Одна из редких общих фотографий Лили, Осипа и Маяковского, сделанная в 1929 г., когда «кисячая-осячая» семья была на грани распада.
Ситуация в Ленинграде была более или менее под контролем, но в день отъезда Лили Маяковский в Москве сделал шаг, который, подобно разрыву бомбы, поверг в шок как друзей, так и врагов: 3 февраля он написал заявление с просьбой принять его в РАПП. Еще в 1923 году Леф объединился с МАППом (московским отделением организации), главным образом по тактическим причинам: несмотря на различие в эстетических вопросах, политические идеалы у них были общие, а лефовцам этот альянс в определенной степени помогал избавиться от клейма «попутчиков».

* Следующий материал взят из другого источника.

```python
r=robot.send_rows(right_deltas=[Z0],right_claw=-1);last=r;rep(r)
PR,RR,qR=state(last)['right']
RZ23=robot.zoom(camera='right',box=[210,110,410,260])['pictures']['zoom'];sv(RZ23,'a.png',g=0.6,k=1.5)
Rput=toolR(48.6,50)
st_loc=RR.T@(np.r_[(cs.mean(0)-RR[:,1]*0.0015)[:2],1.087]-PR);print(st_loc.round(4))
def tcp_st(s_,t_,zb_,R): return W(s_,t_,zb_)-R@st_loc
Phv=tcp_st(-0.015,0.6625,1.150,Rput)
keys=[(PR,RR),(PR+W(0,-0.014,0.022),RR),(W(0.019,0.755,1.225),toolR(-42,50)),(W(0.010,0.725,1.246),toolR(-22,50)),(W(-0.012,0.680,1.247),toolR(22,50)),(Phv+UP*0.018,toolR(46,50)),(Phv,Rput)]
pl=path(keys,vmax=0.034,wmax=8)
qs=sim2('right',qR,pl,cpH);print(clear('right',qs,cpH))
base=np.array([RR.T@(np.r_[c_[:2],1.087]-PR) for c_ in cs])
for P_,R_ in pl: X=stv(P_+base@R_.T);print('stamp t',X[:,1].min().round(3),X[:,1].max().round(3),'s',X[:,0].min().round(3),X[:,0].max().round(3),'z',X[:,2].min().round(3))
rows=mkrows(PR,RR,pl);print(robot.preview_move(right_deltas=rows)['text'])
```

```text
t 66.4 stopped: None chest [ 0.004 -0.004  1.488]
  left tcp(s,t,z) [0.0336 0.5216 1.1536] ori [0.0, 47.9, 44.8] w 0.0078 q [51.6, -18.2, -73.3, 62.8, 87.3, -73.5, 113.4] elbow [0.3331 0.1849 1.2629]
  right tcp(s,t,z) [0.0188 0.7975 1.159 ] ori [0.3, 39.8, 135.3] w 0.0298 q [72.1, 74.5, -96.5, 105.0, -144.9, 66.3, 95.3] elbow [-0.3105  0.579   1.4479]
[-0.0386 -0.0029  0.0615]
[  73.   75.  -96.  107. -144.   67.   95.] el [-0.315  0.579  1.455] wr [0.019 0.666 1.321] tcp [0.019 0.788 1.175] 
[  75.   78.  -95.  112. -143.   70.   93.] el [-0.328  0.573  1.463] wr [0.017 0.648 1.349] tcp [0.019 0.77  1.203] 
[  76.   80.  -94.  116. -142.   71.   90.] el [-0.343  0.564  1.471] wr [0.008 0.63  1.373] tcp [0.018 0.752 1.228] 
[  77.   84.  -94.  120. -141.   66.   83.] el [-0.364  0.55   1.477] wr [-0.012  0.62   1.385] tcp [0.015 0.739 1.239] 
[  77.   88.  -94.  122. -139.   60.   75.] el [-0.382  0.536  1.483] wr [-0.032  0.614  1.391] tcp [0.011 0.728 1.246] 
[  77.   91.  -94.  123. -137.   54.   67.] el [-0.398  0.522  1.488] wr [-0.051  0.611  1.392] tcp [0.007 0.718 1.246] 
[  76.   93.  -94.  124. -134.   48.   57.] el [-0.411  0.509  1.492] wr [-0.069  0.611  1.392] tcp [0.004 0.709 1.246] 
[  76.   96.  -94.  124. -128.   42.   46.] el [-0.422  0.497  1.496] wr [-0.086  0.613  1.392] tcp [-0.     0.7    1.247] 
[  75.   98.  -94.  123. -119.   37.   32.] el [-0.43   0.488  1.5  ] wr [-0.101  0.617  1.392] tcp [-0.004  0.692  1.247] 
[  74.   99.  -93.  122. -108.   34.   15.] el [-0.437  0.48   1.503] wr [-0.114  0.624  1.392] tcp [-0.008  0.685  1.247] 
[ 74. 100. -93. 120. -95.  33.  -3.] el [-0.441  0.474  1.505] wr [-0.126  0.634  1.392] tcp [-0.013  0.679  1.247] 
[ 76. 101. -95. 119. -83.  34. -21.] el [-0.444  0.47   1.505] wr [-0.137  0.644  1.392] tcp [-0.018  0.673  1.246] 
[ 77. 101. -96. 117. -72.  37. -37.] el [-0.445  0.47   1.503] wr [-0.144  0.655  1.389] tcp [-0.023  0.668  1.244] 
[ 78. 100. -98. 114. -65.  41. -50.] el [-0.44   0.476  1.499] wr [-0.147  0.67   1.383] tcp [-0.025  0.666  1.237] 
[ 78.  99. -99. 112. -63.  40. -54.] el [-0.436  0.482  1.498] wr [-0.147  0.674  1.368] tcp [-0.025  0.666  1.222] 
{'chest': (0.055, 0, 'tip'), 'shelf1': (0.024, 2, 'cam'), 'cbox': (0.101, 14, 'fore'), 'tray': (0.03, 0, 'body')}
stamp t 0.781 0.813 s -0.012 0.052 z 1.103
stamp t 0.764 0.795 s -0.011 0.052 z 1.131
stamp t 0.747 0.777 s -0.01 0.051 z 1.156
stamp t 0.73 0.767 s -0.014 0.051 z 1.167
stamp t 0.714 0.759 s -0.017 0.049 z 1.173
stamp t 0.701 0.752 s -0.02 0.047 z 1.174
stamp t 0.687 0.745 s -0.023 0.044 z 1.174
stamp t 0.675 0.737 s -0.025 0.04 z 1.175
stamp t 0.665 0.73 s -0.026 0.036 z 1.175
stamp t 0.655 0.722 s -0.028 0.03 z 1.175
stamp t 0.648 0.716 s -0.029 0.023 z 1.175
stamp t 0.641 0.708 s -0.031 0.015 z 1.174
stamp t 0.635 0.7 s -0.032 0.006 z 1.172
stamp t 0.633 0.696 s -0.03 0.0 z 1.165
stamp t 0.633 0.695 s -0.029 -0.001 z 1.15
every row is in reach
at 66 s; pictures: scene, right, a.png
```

И вот Маяковский вступает в РАПП — организацию, на протяжении лет использовавшую свои более или менее интеллектуальные ресурсы для агрессивных атак на «попутчика» Маяковского и эстетику, которую он проповедовал: «Леф нельзя реформировать — его надо уничтожить»; «Октябрь не раз привлекал внимание Маяковского <…> но во всех этих произведениях Маяковский был далек от понимания Октября, его содержания, его сущности»; «Безвкусным, опустошенным и утомительным выходит мир из-под пера Маяковского». И так далее.
Зачем он это сделал? Одним из объяснений, несомненно, может служить чувство изолированности, которое охватило Маяковского после того, как «свои» — рефовцы — его оставили. Но это послужило лишь последней каплей. Решение созревало долго и не было совсем уж нелогичным для человека, объявившего осенью 1929 года «примат цели и над содержанием и над формой» и выразившего свою солидарность «по большинству вопросов» с РАППом, на чьи пролетарские кадры «опирается будущая советская литература». И все же решение мотивировалось в первую очередь не внутренними убеждениями, а было результатом внешнего давления. 4 декабря «Правда» опубликовала передовицу под заголовком «За консолидацию всех сил пролетарской литературы», в которой РАПП объявлялся орудием партии в области литературы. Статью, которая имела характер директивы, перепечатал ряд литературных журналов, а 31 января 1930 года была опубликована еще одна передовица на ту же тему со следующей грозной формулировкой: «Напряженность ситуации заставляет сделать выбор: либо окончательно перейти в лагерь честных союзников пролетариата, либо быть отброшенными в ряды буржуазных писателей…» То, что именно аргументы «Правды» заставили Маяковского вступить в РАПП, доказывает первая фраза его заявления, напрямую отсылавшая к первой передовице: «В осуществление консолидации всех сил пролетарской литературы прошу принять меня в РАПП».